James Hawthorne, chief of police at the Cedar Hill ISD police department, says that locally school district police departments can monitor social media for signs of criminal activity and violence. The technology, however, has limitations and can't catch everything.

Hawthorne says his best intelligence comes from people who recognize and report warning signs.

"I always say the best way to have some impact in that is through the relationships we have every day with the students and the administrators and the staff at the schools," Hawthorne said.

Social media activity he wants to know about include signs that a student is fascinated with death or violence, either toward people or animals.

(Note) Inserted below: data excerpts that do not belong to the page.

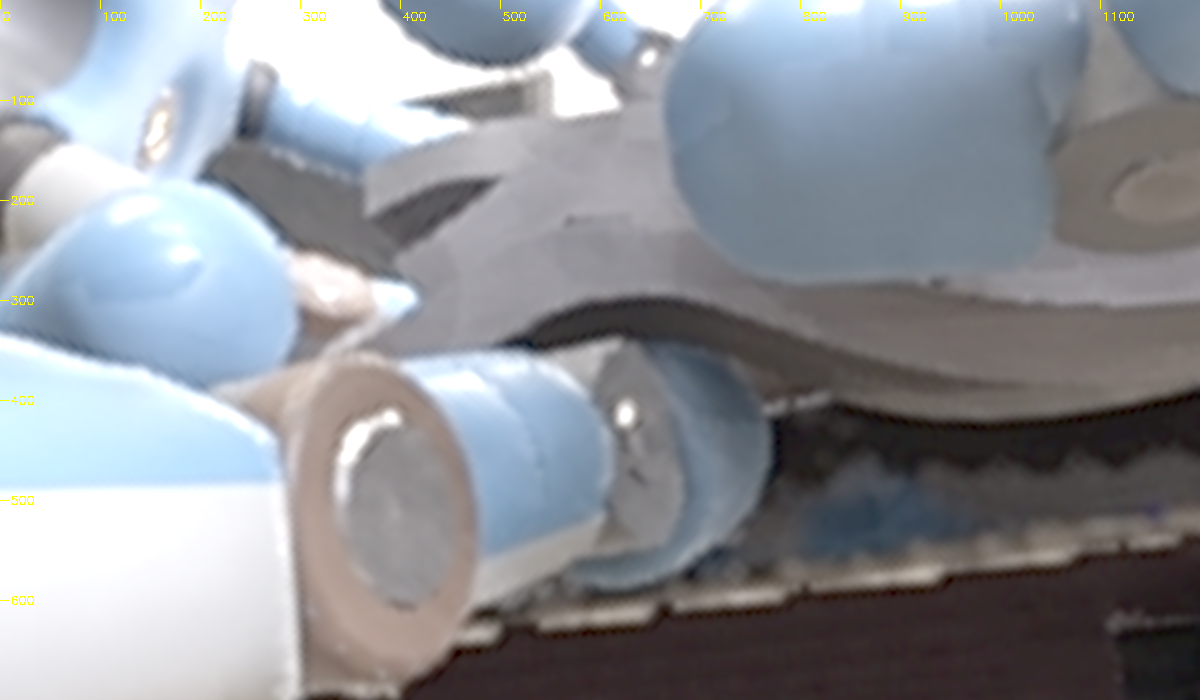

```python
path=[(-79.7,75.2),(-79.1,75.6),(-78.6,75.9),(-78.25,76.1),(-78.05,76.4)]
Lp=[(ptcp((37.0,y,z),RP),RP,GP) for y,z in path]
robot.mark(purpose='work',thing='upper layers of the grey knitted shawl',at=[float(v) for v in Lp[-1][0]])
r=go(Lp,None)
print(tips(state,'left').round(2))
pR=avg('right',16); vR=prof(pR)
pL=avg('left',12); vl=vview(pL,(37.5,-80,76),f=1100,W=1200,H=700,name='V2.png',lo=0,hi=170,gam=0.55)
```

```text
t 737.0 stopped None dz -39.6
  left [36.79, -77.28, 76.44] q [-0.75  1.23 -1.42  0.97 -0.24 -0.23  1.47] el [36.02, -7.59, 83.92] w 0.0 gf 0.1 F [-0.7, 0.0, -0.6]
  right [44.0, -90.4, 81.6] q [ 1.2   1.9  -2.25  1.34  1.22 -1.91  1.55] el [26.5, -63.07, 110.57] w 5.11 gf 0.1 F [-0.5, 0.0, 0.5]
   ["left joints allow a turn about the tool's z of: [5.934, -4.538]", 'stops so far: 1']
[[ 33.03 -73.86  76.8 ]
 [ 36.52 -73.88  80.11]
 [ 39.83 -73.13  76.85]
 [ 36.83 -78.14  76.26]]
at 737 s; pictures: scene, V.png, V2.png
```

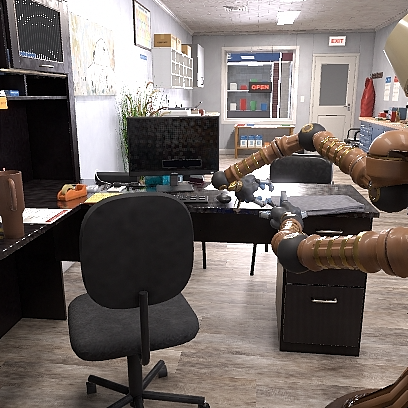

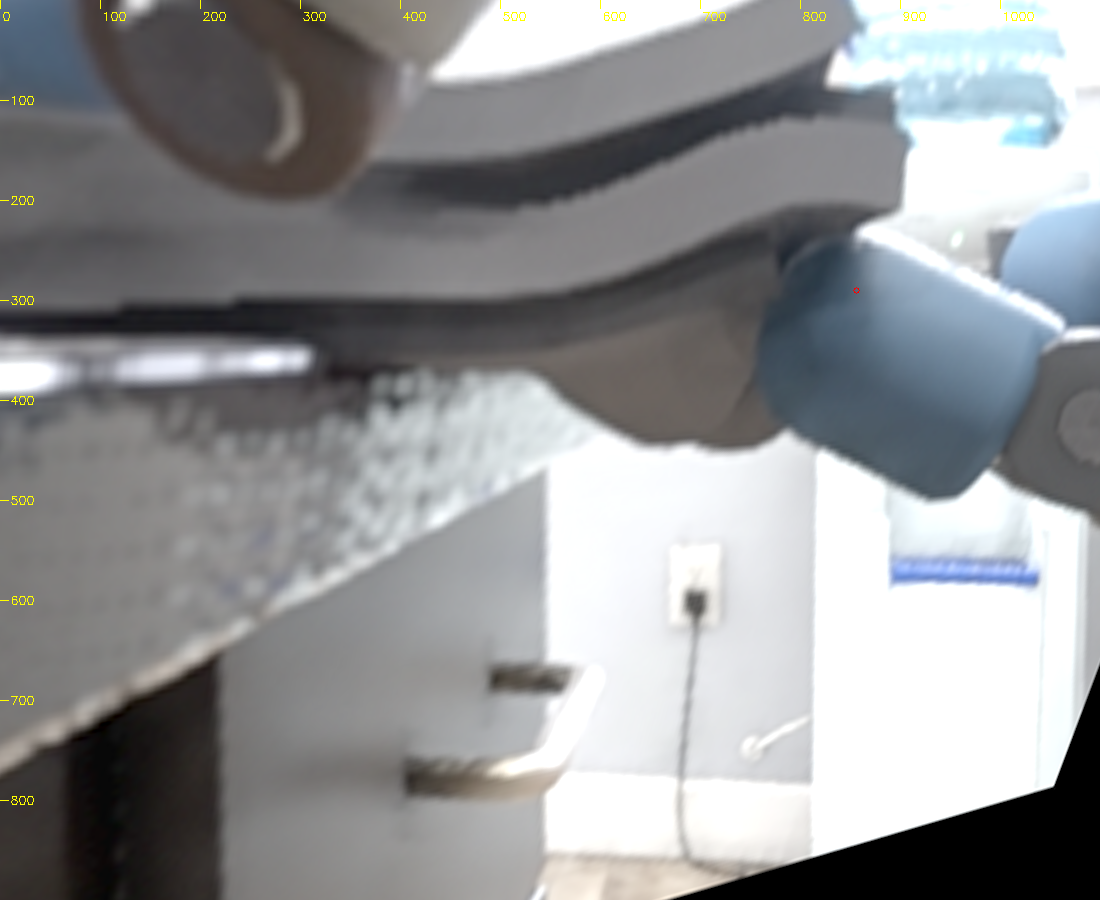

If a student is associating with violent groups like white supremacists, he would like to investigate further.

A social media post alone isn't proof of a problem, but Hawthorne says it should prompt more investigation to find out if the student is also demonstrating behavioral problems.

"We will check things out, and there are times and occasions when things come out of that [you think] thank God somebody called in," Hawthorne said. "Somebody saw something that looked out of place, and that's the piece of information we needed in order to get this person help, or it's just the piece of information we needed to intervene in a situation that could have had heavier consequences later on."

Dr. John Jeffrey, a North Texas clinical psychologist, adds that he advises adults to be on the lookout for signs of despair, or hopelessness from a young person. He says giving up on the future or disregarding rules and other people are behavioral warning signs.

Parents should make a call to a school official or police if there is a known threat of violence and communicate with other parents to ensure accountability.

"Everybody needs to share the responsibility. Let's all be contacting school officials," Jeffrey said. "Make sure that we know everybody is aware of this and let's move on this quickly."

"We want to keep the equation simple. If a young person has made a threat and someone is not sure if they were serious or if there's a real threat there, we have to err on the side of safety," Jeffrey said.